At the turning point of the year, it’s time for the interviews in companies. Favorite review of last year’s work and proposal of new goals. Plus, their KPI. Key Performance Indicators.
At the given time, it was a topic of the week for me. I saw interesting KPI:
- Your goal is to make an annual interview with the subordinates next year as well. Huh? Well, obviously, I am the team leader, aren’t I?
- Your requirements must be 100% ready. Huh? What about research topics, bugs, strategic product development?
- You have to deliver what you promised at the start of the sprint. That’s why you do Scrum. Huh? And what if the client wants a change during the sprint?
- Your velocity needs to grow. Huh? What about stabilization in order to plan better and promise what we are actually able to do?
- Your velocity needs to be 46 story points at least. Huh???
- You have to use the team’s capacity to 100%. Huh? Do you know what a highway filled to 100% looks like?
- You have to fulfill the goals of the product, which means to earn more. Huh? But I’m a developer, not a retailer.
- Story points are fine, but we sell.
- Specify the estimation.
- You get 100% payment when you try. Huh? So, I’m going to pull overtime to get what I was promised? Maybe working on 80% is enough, I have enough. I don’t care. At least I will have time for different things.
- QA, you do not have to let go of anything in the first round.
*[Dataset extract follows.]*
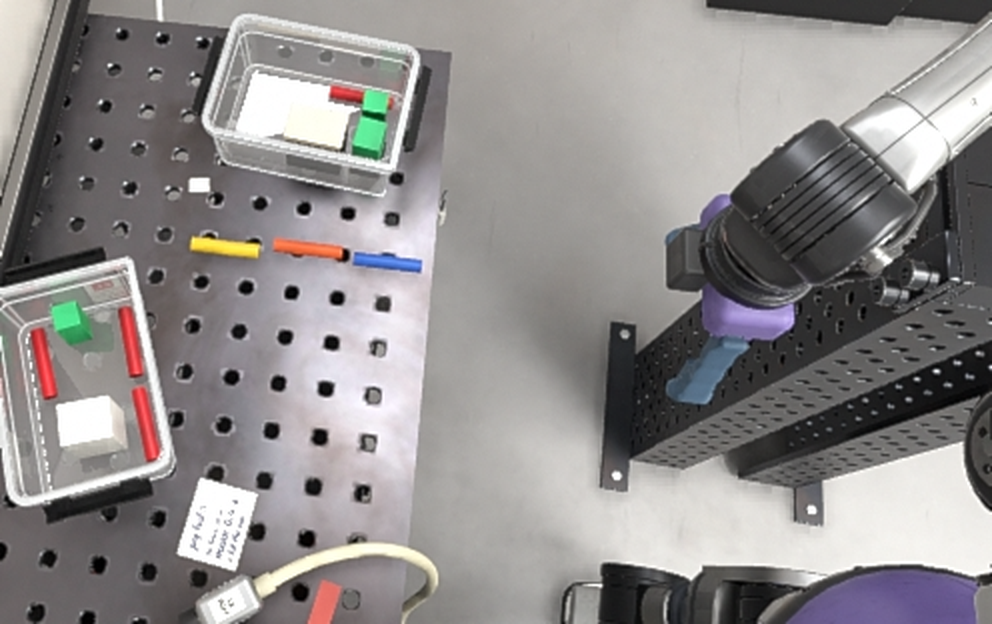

Certainly not so many errors (I love that!).
- QA you have to find errors! (I love that even much more!)
So instead of motivating KPI to achieve a functional result, you teach people to trick the statistics.
Because velocity can be increased by simply multiplying story points by 2. Simple 200% achievement.
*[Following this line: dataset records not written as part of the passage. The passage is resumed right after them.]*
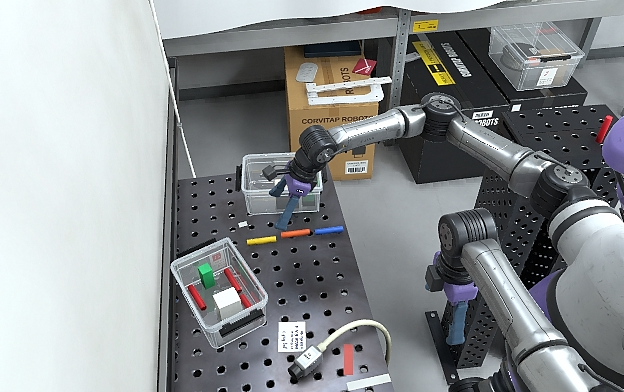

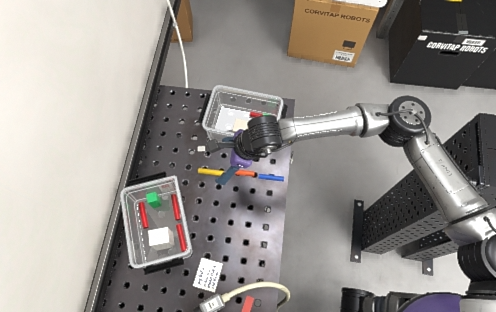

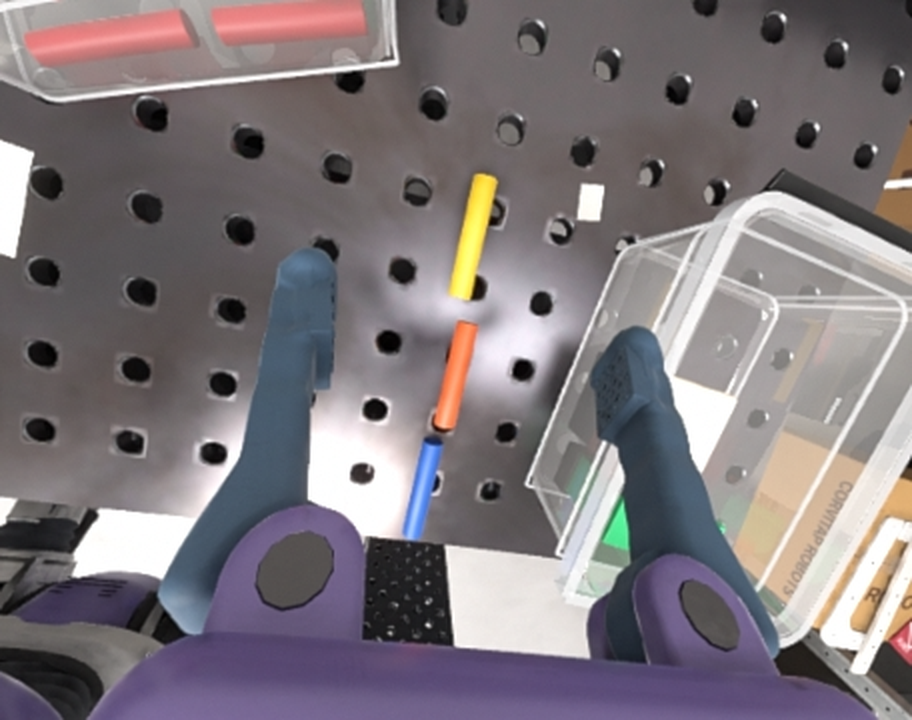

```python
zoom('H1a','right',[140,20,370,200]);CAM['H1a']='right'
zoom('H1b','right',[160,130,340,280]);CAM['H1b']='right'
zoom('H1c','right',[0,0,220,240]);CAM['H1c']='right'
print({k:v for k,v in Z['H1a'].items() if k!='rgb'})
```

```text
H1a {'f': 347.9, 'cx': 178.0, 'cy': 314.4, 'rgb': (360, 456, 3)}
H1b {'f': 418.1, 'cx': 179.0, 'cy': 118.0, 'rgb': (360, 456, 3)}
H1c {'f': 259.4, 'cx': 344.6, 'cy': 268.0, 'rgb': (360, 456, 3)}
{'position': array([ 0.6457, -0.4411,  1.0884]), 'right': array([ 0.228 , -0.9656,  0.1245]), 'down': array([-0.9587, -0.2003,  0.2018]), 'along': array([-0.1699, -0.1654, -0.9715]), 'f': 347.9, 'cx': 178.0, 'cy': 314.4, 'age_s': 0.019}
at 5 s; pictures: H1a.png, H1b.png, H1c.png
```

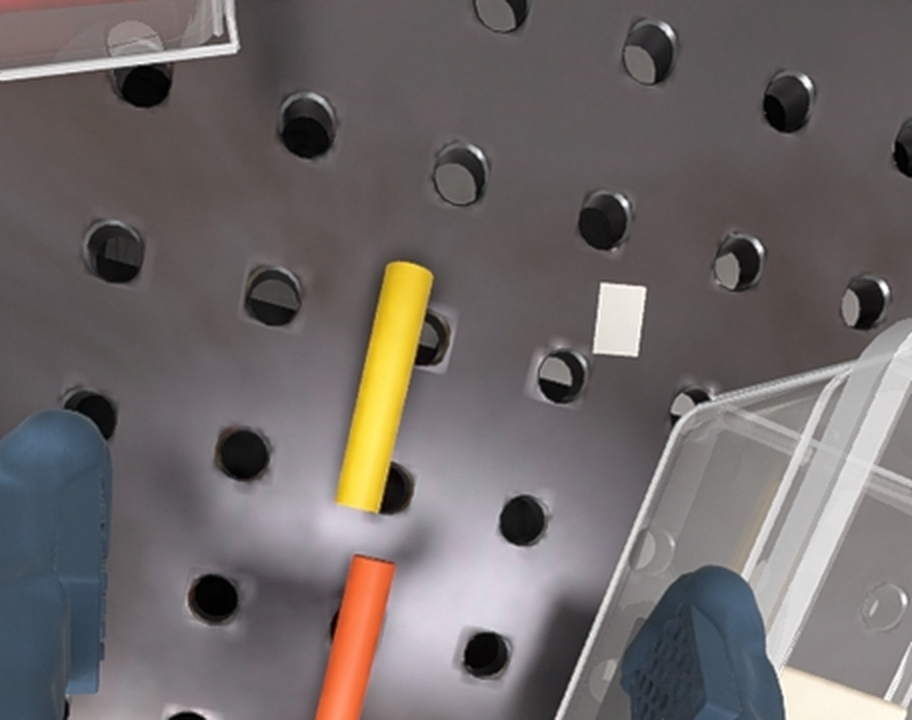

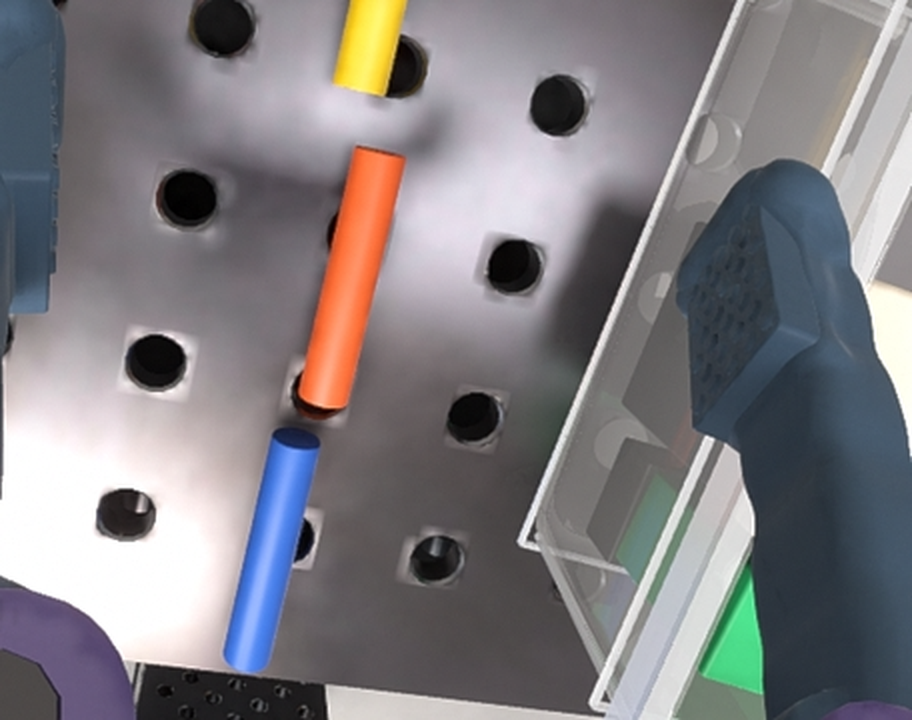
Because requirements are passed by the team, that’s mad FOR YOU at the system that PO won’t help YOU to prepare them properly. And readiness is suddenly green.
Because if you don’t care about velocity, you’ll get hours. Forget about predictability and cooperation, though.
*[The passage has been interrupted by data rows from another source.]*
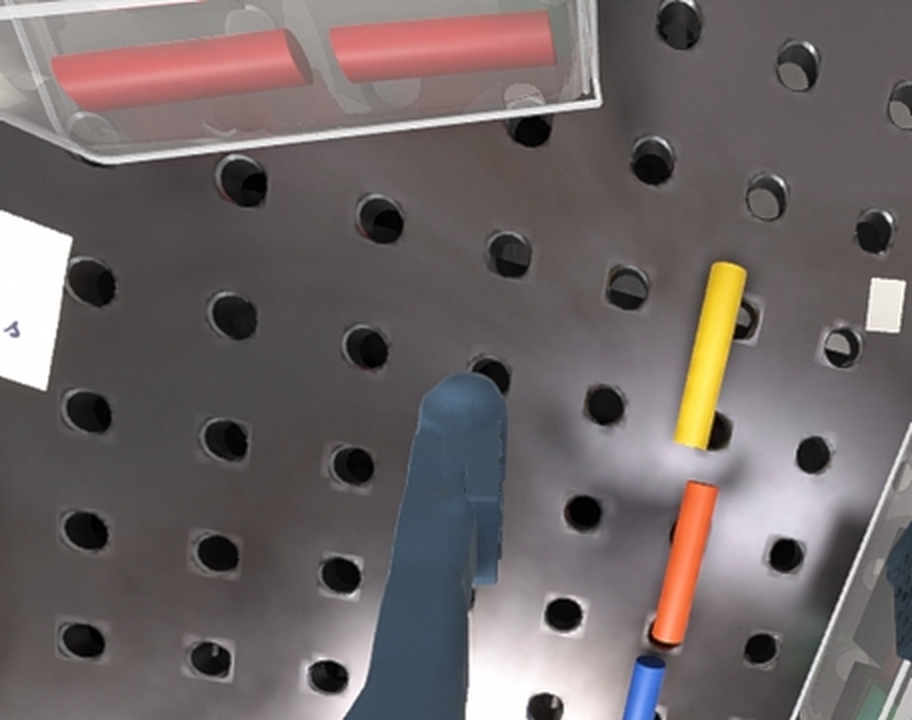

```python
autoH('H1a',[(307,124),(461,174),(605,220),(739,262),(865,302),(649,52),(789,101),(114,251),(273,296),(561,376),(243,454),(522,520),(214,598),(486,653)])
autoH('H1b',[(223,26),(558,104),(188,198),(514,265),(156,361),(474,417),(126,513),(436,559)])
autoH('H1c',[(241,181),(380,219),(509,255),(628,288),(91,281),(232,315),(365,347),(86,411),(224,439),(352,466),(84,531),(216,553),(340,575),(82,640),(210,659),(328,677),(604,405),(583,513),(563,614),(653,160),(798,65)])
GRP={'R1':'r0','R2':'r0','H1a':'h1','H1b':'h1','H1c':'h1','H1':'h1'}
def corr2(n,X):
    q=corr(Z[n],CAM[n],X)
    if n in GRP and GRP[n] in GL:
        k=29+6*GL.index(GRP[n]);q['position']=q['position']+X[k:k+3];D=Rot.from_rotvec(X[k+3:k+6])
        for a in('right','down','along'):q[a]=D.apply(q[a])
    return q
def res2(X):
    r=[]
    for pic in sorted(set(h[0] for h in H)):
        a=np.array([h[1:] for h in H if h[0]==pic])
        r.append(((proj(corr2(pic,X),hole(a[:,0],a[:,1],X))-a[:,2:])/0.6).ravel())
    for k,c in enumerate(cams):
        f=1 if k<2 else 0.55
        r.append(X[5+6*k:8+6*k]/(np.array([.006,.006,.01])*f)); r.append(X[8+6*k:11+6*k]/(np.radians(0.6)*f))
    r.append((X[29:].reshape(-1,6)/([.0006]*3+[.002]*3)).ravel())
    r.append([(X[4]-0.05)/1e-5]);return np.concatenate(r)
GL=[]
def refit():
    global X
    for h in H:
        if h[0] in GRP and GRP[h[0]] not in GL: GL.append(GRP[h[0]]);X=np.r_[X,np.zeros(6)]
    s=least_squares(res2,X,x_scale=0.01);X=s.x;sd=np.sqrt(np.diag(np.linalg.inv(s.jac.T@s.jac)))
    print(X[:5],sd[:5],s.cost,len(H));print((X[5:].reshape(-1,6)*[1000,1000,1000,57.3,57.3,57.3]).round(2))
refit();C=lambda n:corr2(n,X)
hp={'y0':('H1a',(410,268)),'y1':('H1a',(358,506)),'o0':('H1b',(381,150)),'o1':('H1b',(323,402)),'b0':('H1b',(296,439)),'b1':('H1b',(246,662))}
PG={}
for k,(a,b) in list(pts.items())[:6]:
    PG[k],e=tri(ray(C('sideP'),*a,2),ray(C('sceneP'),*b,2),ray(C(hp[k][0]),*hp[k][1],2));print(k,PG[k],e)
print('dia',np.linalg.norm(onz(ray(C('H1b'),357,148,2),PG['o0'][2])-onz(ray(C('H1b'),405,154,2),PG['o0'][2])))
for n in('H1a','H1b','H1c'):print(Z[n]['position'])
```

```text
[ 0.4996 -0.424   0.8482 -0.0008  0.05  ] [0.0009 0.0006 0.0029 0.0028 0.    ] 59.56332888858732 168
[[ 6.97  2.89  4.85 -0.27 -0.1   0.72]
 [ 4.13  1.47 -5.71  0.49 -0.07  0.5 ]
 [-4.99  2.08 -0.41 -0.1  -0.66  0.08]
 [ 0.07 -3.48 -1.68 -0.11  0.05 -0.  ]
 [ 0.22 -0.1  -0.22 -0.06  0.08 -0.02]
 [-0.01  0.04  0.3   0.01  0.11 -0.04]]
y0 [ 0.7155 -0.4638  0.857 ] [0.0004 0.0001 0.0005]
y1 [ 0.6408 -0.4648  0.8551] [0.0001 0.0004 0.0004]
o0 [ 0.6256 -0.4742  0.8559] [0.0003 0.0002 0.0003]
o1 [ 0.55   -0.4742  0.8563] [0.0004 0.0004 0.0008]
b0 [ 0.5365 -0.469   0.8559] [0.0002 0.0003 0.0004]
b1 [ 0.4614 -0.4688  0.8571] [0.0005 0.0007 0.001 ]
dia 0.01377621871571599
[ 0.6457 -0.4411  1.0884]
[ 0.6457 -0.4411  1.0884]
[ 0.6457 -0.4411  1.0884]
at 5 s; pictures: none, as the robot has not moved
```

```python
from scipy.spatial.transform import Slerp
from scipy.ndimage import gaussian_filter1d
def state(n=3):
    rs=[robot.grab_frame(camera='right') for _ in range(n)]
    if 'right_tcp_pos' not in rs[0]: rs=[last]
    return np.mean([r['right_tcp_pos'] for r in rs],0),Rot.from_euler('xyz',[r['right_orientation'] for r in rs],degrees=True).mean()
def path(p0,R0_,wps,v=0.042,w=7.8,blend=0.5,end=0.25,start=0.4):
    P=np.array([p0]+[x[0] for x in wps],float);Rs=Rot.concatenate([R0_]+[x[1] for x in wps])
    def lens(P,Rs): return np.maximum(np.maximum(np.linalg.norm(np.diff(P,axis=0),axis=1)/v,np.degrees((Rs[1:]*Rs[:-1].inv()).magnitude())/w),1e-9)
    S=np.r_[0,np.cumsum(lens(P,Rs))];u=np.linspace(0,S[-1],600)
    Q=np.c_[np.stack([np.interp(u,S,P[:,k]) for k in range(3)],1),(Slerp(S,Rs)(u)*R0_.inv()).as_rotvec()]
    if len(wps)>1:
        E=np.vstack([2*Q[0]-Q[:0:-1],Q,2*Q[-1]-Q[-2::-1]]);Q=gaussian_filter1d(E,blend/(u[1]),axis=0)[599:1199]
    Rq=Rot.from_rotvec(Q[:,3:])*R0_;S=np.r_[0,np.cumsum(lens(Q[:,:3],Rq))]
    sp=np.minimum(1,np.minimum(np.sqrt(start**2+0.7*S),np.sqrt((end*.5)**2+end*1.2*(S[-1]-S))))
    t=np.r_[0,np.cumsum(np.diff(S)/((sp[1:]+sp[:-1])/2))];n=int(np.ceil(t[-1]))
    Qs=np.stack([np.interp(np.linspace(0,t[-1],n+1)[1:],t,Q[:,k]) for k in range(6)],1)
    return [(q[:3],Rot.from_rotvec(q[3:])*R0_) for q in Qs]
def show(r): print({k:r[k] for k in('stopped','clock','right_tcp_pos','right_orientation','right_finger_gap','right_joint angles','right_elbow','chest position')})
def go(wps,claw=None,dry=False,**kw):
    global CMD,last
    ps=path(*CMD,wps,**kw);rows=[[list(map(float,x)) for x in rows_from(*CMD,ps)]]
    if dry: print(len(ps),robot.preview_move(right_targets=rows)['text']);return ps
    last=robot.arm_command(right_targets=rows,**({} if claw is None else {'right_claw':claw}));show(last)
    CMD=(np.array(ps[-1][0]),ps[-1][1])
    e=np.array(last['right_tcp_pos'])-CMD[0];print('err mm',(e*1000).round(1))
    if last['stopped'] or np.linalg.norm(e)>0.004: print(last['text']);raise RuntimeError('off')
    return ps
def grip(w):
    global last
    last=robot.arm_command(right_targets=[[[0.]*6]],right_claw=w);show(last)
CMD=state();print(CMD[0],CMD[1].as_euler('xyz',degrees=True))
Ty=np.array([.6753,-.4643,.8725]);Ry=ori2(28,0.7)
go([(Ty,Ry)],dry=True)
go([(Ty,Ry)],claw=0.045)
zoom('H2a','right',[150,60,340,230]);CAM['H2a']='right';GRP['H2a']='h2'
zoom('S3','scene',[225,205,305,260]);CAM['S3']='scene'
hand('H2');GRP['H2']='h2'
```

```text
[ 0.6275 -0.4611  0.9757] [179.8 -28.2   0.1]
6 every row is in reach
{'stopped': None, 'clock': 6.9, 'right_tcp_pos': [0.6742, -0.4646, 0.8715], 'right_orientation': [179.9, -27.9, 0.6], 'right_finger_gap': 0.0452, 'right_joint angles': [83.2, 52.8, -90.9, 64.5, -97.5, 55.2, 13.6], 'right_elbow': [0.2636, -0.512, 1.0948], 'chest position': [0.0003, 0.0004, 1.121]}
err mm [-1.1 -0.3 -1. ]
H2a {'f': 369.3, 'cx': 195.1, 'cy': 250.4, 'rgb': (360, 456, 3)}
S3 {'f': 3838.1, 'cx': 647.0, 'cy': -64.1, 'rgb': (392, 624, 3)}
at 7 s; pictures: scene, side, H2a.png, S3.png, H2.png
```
100% capacity? Ok, but not even one spirit is going to be finished. Because it’s usually Velocity < Capacity. It’s better to finish less and deliver more than to elaborate a lot and transfer it in between sprints.
Refine estimates? Aha, story points are not accurate enough, that’s why you should use hours. That’s why you should have long meetings for estimation. And therefore, that’s a loss of a part of your life.
Do you have to find errors? There is always something to be found on the edge of the gorge. Even though the error won’t be found in the reality, why test it? And so, the team repairs unnecessary things.
Define your proper goals with the help of Objectives and Key Results
Ideally, everything in the company should lead towards a common vision. The vision needs to be broken down into several smaller and achievable goals. But how do we know that goals are achieved? Then it might be good to identify the expected results.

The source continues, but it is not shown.